Some thoughts on the subject in Badiou
Some thoughts on the subject in Badiou’s philosophy
[1] It has been a suspicion of mine for some time that Badiou’s philosophy, and especially his conception of the subject, is too closely tied to an ideal of political commitment. The need to keep alive the notion of meaningful political action directed toward a cause has resulted in a model of the subject cast in the restrictive mould of a perpetually active revolution. Though Badiou claims that this activity is creative, I have some problem in seeing it as anything other than a negative project aimed at overthrowing some concrete structural aspect of a situation. This suspicion rests with Badiou’s insistence on the model of set theoretical forcing as the archetypal example of an ‘event’.
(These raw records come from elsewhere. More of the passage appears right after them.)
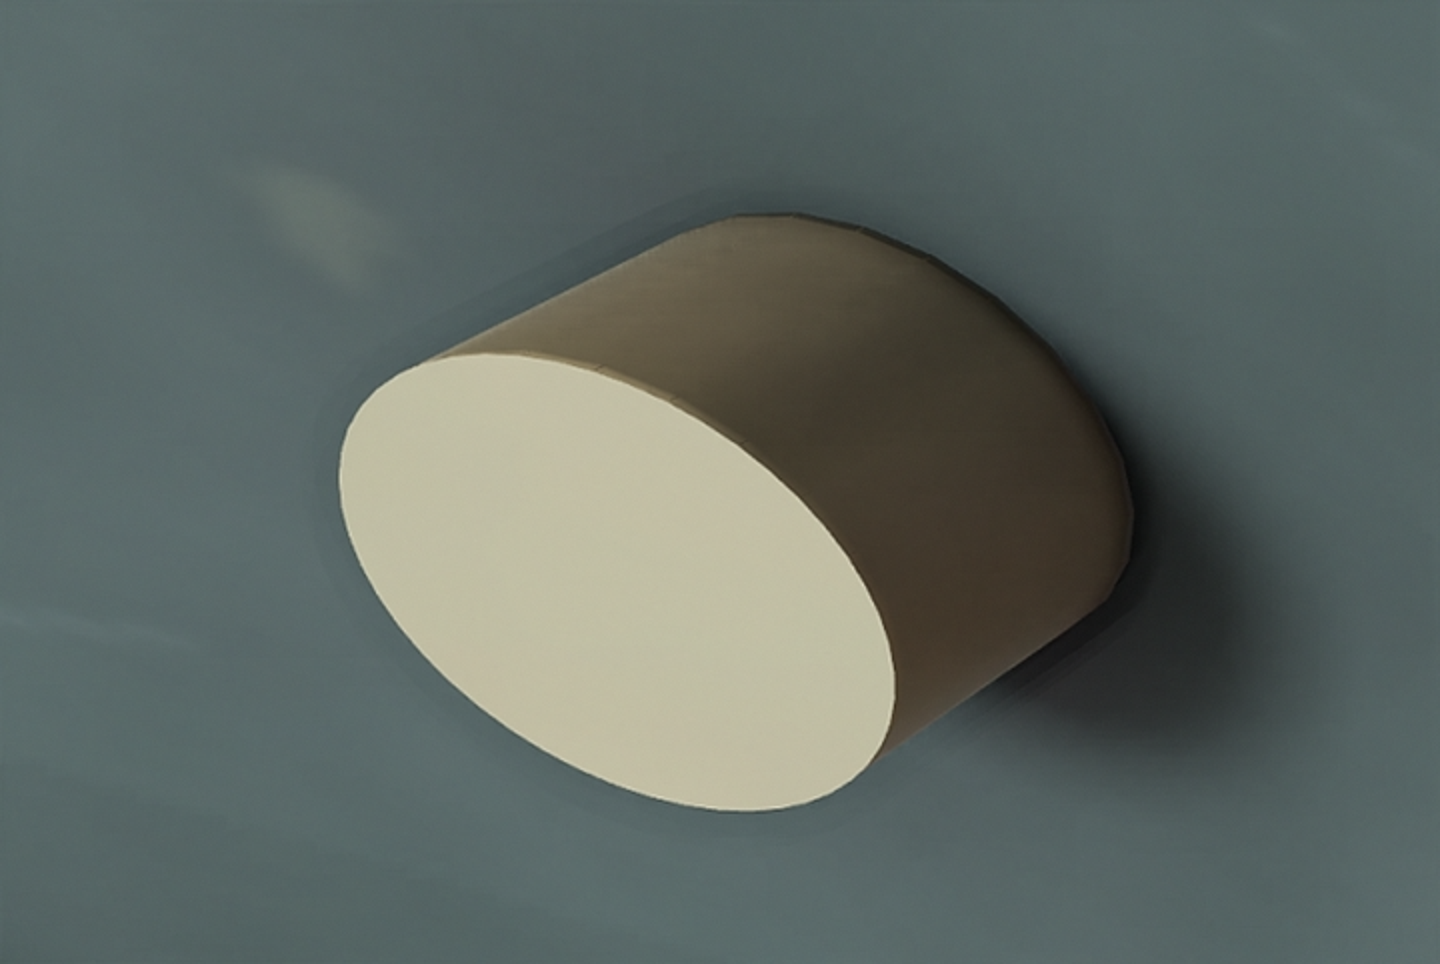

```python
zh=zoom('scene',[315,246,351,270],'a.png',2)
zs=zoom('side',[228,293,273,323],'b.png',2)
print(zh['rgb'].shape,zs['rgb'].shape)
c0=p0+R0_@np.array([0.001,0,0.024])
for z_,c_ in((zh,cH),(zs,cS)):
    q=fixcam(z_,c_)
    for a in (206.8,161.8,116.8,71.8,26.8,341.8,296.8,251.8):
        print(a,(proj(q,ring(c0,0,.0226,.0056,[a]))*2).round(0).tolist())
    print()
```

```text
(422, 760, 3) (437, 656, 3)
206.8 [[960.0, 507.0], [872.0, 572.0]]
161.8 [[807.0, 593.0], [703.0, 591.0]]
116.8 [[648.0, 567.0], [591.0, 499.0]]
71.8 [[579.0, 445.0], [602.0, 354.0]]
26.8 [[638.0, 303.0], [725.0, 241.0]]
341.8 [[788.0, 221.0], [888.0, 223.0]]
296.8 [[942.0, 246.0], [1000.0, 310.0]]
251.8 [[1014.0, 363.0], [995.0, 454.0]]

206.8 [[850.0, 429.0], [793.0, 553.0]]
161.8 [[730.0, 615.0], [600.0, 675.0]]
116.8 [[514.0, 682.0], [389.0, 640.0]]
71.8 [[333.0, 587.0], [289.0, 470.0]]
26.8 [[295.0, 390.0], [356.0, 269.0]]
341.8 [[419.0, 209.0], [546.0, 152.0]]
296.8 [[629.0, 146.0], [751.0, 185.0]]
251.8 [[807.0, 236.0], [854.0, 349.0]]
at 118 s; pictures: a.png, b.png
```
[2] To understand my complaint we must turn to the mathematical significance of Cohen’s theory of forcing. The introduction of set theoretical forcing was required to prove that certain axioms of set theory were independent: two separate consistent models could be constructed, one in which the axiom held, and one in which it did not. The initial axioms that were of interest were the General Continuum Hypothesis (GCH) and the Axiom of Choice. What such proofs allow is the ability to clarify the necessity of certain axioms. Those axioms that turn out to be independent are not necessary to produce a consistent model of set theory. This emancipation from certain axioms allows set theory to explore a wider range of set theoretical models; even introducing new axioms which contradict those which have been proved to be independent. Most focus is put on GCH, partly due to Georg Cantor’s obsession with it, but mainly due to the fact that should it turn out to be the case that GCH is an integral part of set theory, the universe of sets would be a constructible and completely determined structure. The independence of GCH meant that set theory lost the ability to be completely determined but became a far richer and indeterminate structure as a consequence. The axiom of choice plays a significant role in Badiou’s philosophy and I will return to a discussion of it later.
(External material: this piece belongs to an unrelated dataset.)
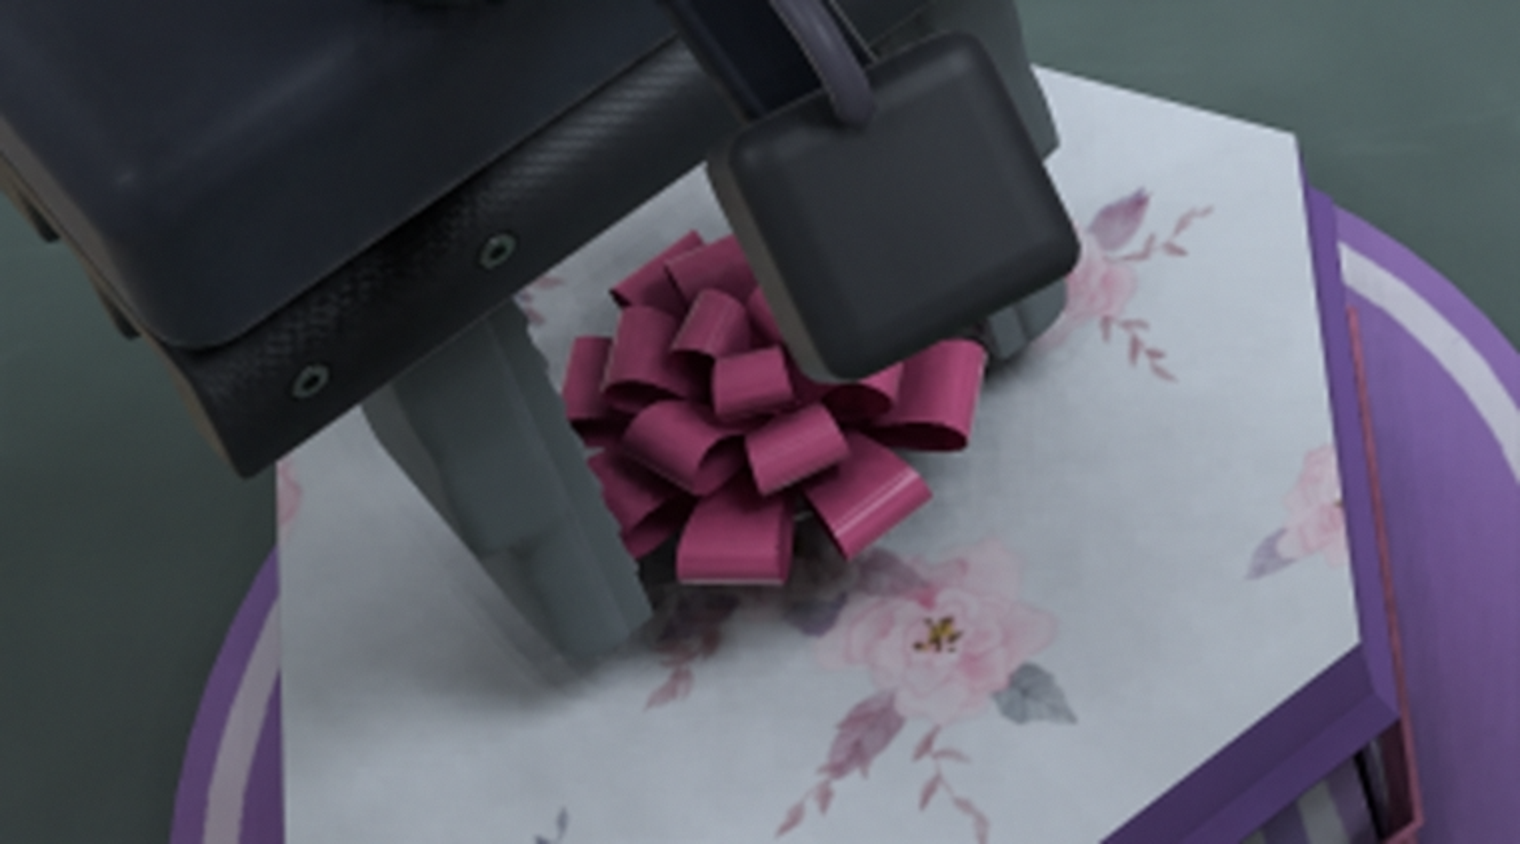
[3] The question has to be asked: where are the creative and new aspects of set theory occurring? Is it in the process of forcing itself, or is it in the invention and application of new axioms? Badiou definitely locates the invention of the new in the process of forcing itself, in the construction of the generic sets integral to the procedure. But what is the process of forcing really doing? Its purpose, within mathematics at least, is to provide a partial proof of the independence of a given axiom; such proofs by forcing are called independence proofs. Hence, the process of forcing has as its aim a negative goal, to produce a model in which a given axiom fails, as part of a full proof to demonstrate the axiom’s independence. This proof has two possible uses; first, if an axiom is demonstrated to be independent it confirms that it is possible to use the axiom within a consistent system. Second, it provides an opportunity for invention: a new model can be constructed without the given axiom, even a new model using a new axiom. This second aspect is what occurred in the wake of the proof of GCH’s independence; it opened the door for all manner of Large (inaccessible) Cardinal Axioms. This greatly enlarged and complicated the field of set theory. To my mind it is in the invention and application of these new axioms that the creation of the new occurs. Badiou’s theory seems perpetually stuck in the overturning of a given axiom, obsessed in constructing a model in which an axiom, a structural component representing the status quo of a situation, fails.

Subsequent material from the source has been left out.